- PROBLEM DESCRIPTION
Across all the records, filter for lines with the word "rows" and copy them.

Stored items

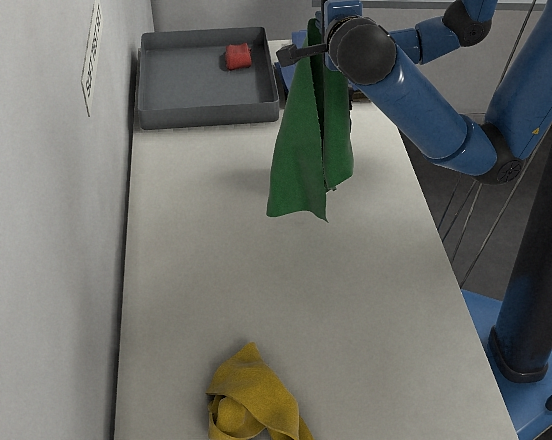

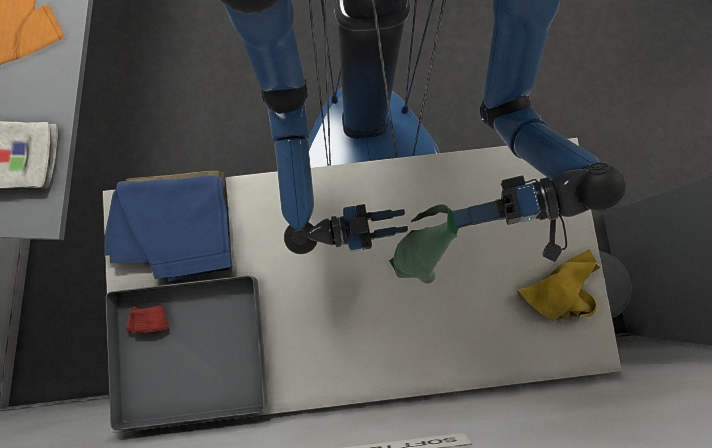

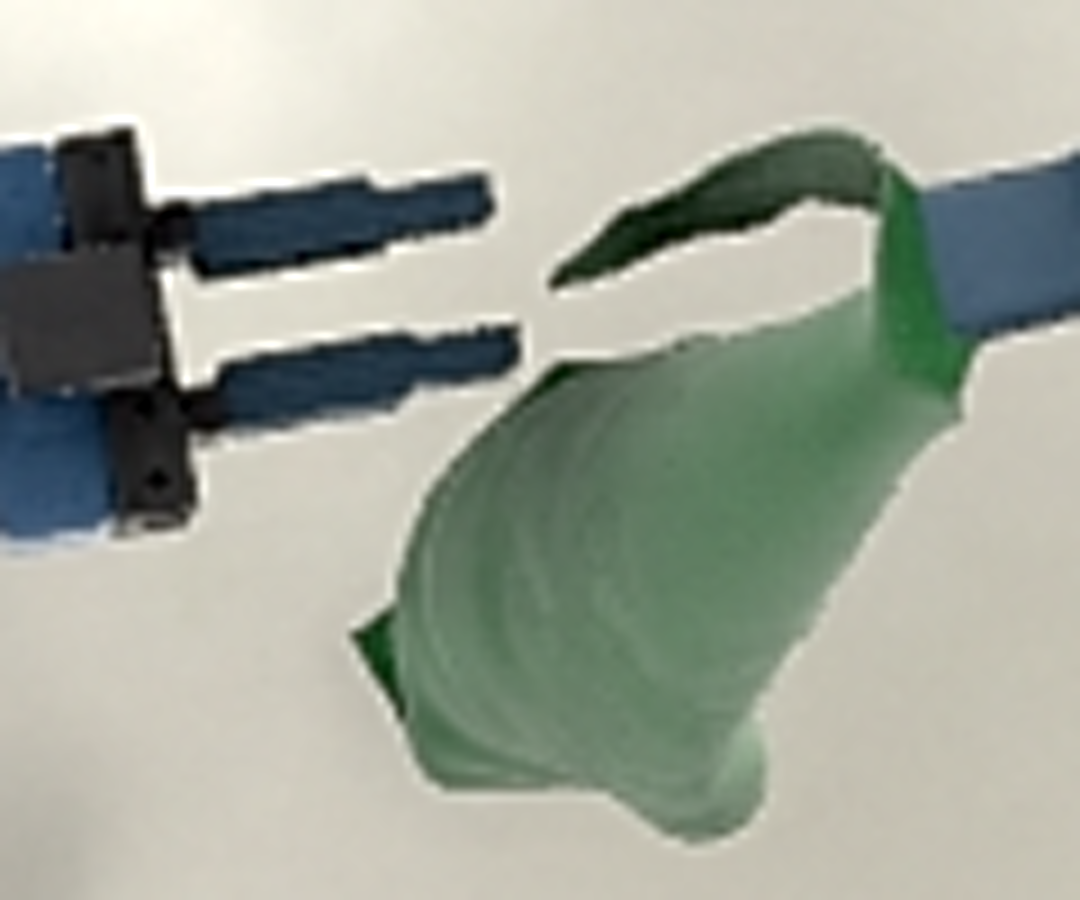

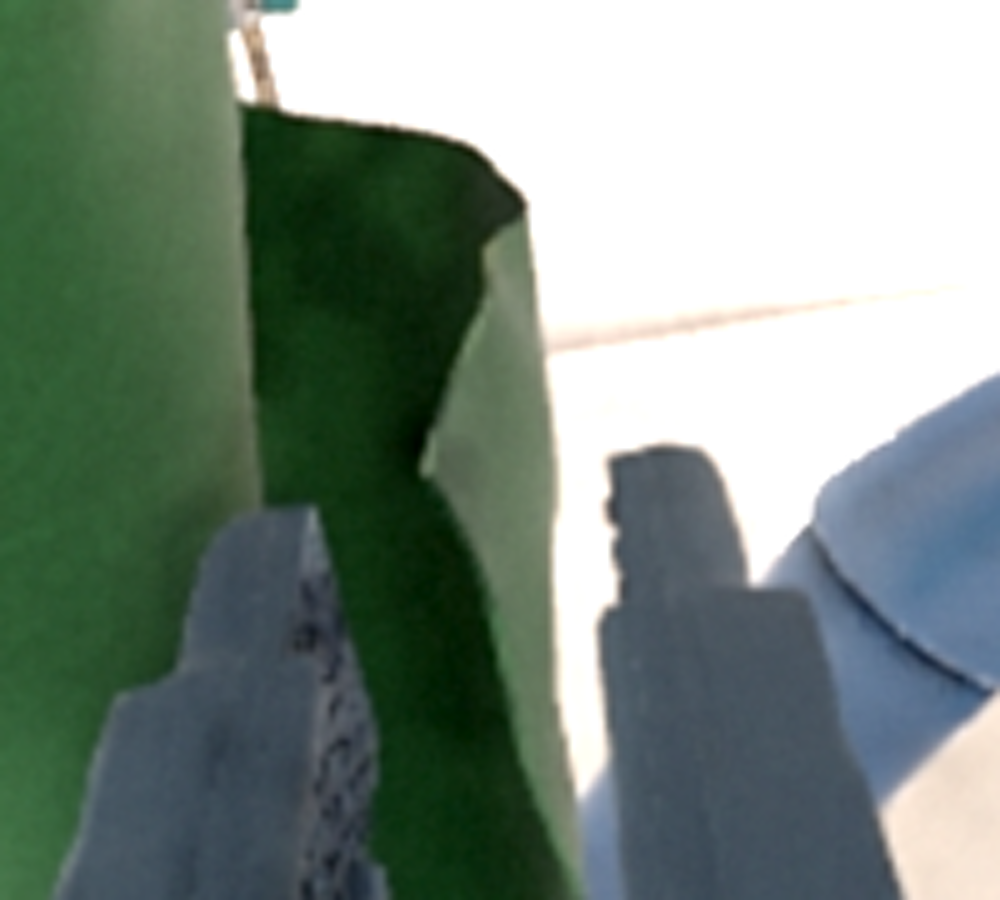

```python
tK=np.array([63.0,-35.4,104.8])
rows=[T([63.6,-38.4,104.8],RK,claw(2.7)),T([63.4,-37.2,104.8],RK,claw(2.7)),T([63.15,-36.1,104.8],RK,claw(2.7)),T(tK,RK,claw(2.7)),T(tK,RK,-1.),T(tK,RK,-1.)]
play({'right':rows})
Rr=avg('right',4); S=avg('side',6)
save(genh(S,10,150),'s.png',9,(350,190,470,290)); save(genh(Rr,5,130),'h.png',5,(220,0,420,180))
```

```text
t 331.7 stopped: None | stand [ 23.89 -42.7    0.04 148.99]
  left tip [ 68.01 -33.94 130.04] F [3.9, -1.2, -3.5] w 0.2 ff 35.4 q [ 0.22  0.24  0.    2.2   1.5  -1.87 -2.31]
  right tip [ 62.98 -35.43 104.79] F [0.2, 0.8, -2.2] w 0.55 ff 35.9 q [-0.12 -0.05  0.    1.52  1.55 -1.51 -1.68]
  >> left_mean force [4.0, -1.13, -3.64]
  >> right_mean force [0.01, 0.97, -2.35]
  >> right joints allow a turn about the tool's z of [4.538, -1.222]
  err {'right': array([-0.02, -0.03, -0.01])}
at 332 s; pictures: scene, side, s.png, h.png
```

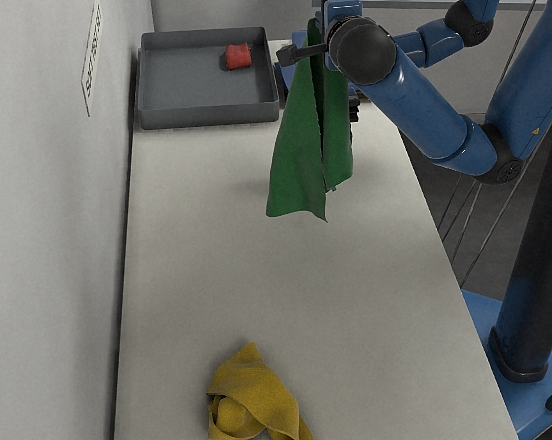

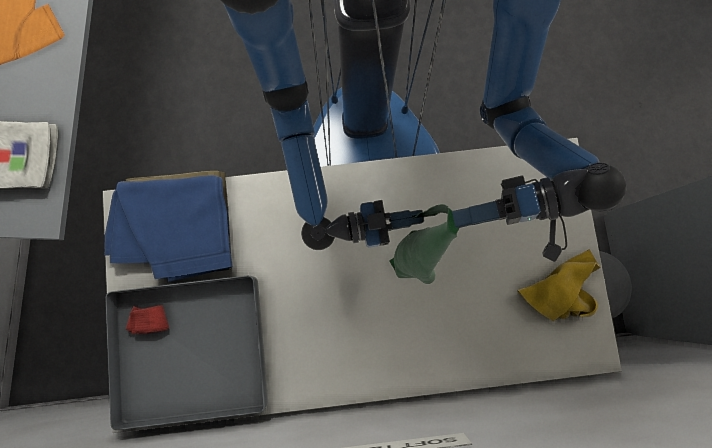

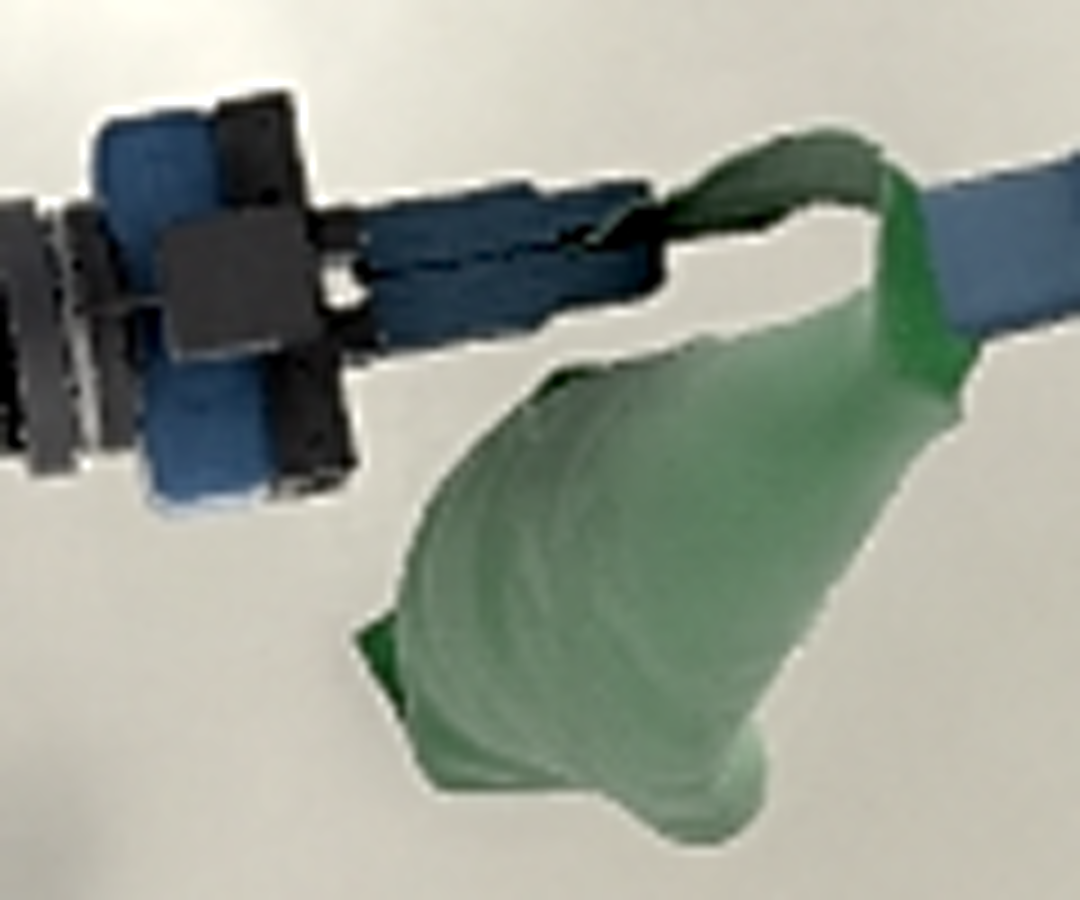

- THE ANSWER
rows=[T([63.6,-38.4,104.8],RK,claw(2.7)),T([63.4,-37.2,104.8],RK,claw(2.7)),T([63.15,-36.1,104.8],RK,claw(2.7)),T(tK,RK,claw(2.7)),T(tK,RK,-1.),T(tK,RK,-1.)]
play({'right':rows})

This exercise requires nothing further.